Für die Trennung von Betriebssystem und Anwendungen, die Voraussetzung für ein von vielen Anwendern gemeinsam genutztes Windows-Image, bietet Microsoft App-V an, eine Software zur Anwendungsvirtualisierung. Außerdem besteht die Möglichkeit, ähnlich wie bei Citrix Programme über den Terminal-Server in den zentralen Desktop einzublenden.

Editionen

Die VDI-Suite gibt es in zwei Ausführungen, Standard und Premium.
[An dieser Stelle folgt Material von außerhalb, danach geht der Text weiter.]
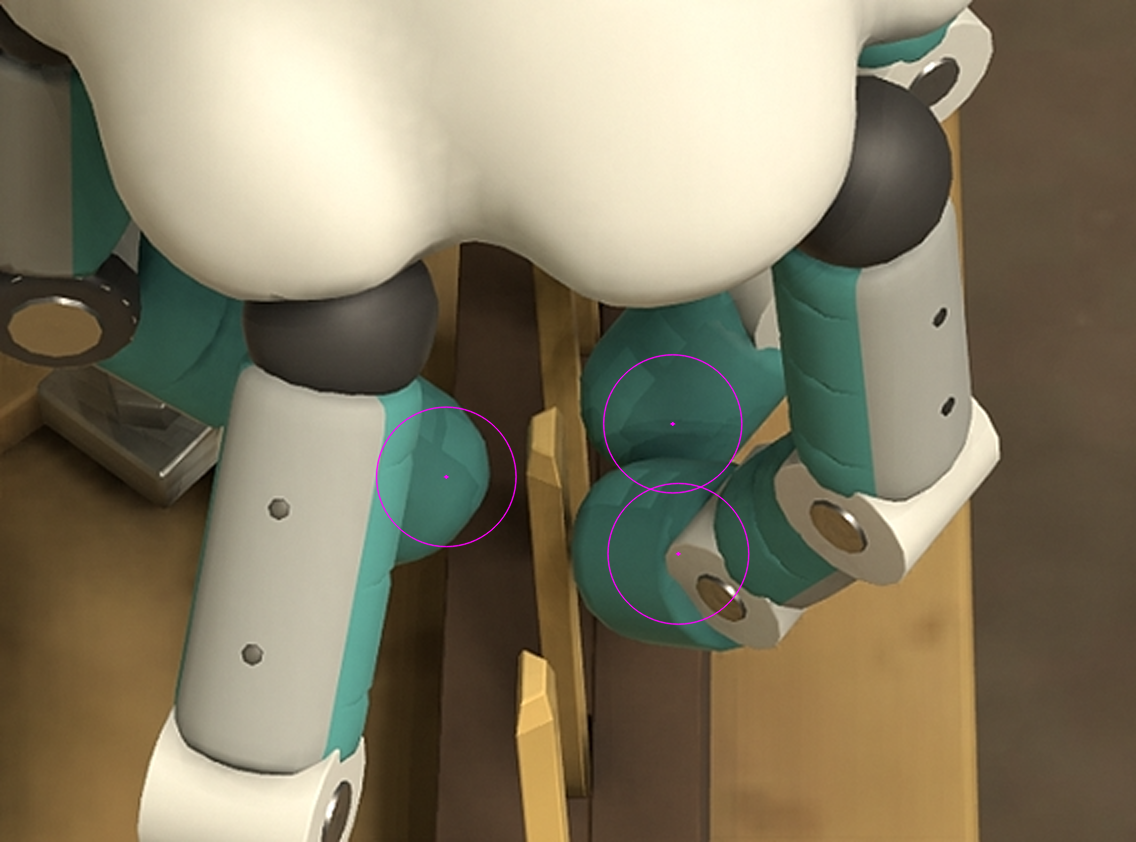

Beide sind nur über Volumenslizenzen zu beziehen.

Die Standard-Version enthält die folgenden Komponenten:

  • Hyper-V Server 2008 R2

  • System Center Virtual Machine Manager 2008 R2, System Center Operations Manager 2007 R2, und System Center Configuration Manager 2007 R2

  • Microsoft Desktop Optimization Pack (MDOP), das unter anderem App-V und MED-V enthält

  • Einen Connection Broker als Komponente von Windows Server 2008 R2 Remote Desktop Services

Die Premium-Edition enthält zusätzlich:

  • Die kompletten Remote Desktop Services, so dass neben zentralen Desktops auch Terminal-Sessions unterstützt werden.

  • App-V für Remote Desktop Services

Desktop-Virtualisierung

Der Begriff Virtual Desktop Infrastructure (VDI) beschreibt ein Konzept, bei dem die Client-Installation in virtuelle Maschinen auf dem Server verlagert wird. Der Benutzer greift von einem Endgerät (Thin Client, PC) auf seinen Desktop über ein Remote Display Protocol zu, wie es vom Terminal-Server bekannt ist. Die Beschränkungen dieser Protokolle bei grafisch anspruchsvollen Anwendungen sind derzeit eine der größten Schwächen von VDI. Neben dem Protokoll für die Interaktion mit dem entfernten Desktop gehören ein Hypervisor zur Bereitstellung der virtuellen Maschinen, ein Connection Broker, der Benutzer mit ihrem Desktop verbindet, sowie Management-Werkzeuge zu einer vollständigen VDI-Lösung.